Preisverleihung 14. Oktober 2024
Preisverleihung 14. Oktober 2024
Das sozialistische Prag hat mit den Jahren seinen Glanz verloren und Georg nutzt alle sich bietenden Freiräume, um auszubrechen. In einer Gesellschaft, die von den Rändern her vergammelt und sich von innen auflöst, mobilisiert er alle Kräfte, um neben der Mutter auch dem stickig-klebrigen Vaterhaushalt zu entkommen, in dem er seine verhassten Wochenenden verbringen muss. Ein mit viel Witz gezeichnetes Psychogramm einer Familie, ein hellsichtiges Porträt einer Stadt, ein erotischer Entwicklungsroman über Widerstände, Schmutz und Schönheit.
Eine Kindheit und Jugend im sozialistischen Prag von den 50er- bis in die 70er-Jahre. Jan Faktor erzählt sie als eine Geschichte voller Witz, durch den die Trauer über so viel dumpf vergeudeter Lebenszeit hindurch scheint. Wo sonst träumen kleine Jungen schon davon, Müllmann zu werden? Wenn Faktor die Mülltonnen über das Prager Altstadtpflaster rauschen lässt, tut er dies so anschaulich, dass man den Schmutz, um den es doch geht, fast vergisst.
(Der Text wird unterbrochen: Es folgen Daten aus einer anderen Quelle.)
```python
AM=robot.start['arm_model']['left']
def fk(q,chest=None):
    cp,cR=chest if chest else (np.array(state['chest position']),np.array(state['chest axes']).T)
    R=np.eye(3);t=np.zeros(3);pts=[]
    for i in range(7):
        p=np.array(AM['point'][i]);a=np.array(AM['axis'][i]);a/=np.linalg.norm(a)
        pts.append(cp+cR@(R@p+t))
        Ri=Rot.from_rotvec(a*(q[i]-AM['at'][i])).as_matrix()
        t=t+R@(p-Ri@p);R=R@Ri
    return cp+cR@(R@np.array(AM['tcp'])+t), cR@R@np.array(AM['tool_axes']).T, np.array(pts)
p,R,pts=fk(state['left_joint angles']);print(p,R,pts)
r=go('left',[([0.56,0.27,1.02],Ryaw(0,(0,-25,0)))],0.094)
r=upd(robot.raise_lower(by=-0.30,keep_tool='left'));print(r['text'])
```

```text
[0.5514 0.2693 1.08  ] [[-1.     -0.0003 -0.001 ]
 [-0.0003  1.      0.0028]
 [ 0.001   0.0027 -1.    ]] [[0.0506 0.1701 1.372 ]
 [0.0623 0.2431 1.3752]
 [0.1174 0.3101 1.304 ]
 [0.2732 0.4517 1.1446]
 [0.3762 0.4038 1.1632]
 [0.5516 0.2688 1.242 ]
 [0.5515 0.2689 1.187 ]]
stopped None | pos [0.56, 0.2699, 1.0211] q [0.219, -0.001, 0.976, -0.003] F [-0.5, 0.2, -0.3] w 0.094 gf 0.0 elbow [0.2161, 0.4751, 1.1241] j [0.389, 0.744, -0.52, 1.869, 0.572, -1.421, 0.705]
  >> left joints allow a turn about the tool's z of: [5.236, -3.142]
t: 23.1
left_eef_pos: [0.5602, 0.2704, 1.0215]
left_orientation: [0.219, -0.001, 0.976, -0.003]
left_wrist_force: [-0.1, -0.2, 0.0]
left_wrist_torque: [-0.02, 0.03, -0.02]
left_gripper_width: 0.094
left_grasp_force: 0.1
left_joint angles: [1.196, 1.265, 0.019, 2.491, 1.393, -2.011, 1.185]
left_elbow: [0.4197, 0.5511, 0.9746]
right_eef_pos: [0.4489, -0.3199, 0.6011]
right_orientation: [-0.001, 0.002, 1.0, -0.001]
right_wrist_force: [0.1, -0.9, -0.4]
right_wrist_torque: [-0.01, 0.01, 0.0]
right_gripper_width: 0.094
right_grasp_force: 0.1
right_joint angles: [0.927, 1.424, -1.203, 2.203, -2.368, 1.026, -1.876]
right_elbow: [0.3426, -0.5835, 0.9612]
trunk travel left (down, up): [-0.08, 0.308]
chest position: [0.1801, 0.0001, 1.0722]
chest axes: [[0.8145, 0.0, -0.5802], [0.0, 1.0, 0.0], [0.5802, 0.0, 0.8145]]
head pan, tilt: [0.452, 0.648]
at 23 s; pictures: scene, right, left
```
Dieses Buch in seiner eigenwilligen Lebendigkeit und Melancholie ist die Summe eines ganzen Lebens – und der Triumph darüber.
Das Leben eines selbsternannten Trottels, erzählt von ihm selbst: In Prag studiert er Informatik, hält aber nicht lange durch. Nach einer denkwürdigen Begegnung mit der "Teutonenhorde" zu der auch seine spätere Frau gehört, zieht er nach Ostberlin, taucht ein in die Undergroundszene vom Prenzlauer Berg, gründet eine Familie, erlebt die DDR-Doktrin und die Nachwendejahre. Doch alle Erinnerungen durchzieht eine dunkle Spur: die des Sohnes, der mit dreiunddreißig Jahren den Suizid wählen und dessen Tod alles aus den Angeln heben wird.
Jan Faktors Roman "Trottel" verbindet Zeitgeschichte und Lebensgeschichte auf sehr besondere Weise: Er beschreibt den Weg eines Außenseiters von Prag nach Berlin, vom Arbeitnehmer im realexistierenden Sozialismus zu einem Schriftsteller, der literarische Trauerarbeit leistet. Im Kern des Romans steht der Verlust eines Sohnes. Faktor gelingt das große Kunststück, mit einer Geschichte über Trauer Witz zu erzeugen. Er zielt auf die DDR ebenso wie auf die bundesdeutsche Gegenwart, auf den Literaturbetrieb und nicht zuletzt auf das eingestandene "Trotteltum" seines Erzählers. Dabei entsteht ein provokanter, bisweilen verstörender Schelmenroman über die Frage, "ob ein Trottel im Leben glücklich werden kann". Es ist ein Buch, das auch gnadenlose, aber sehr hilfreiche Kritik an unserer Gesellschaft übt.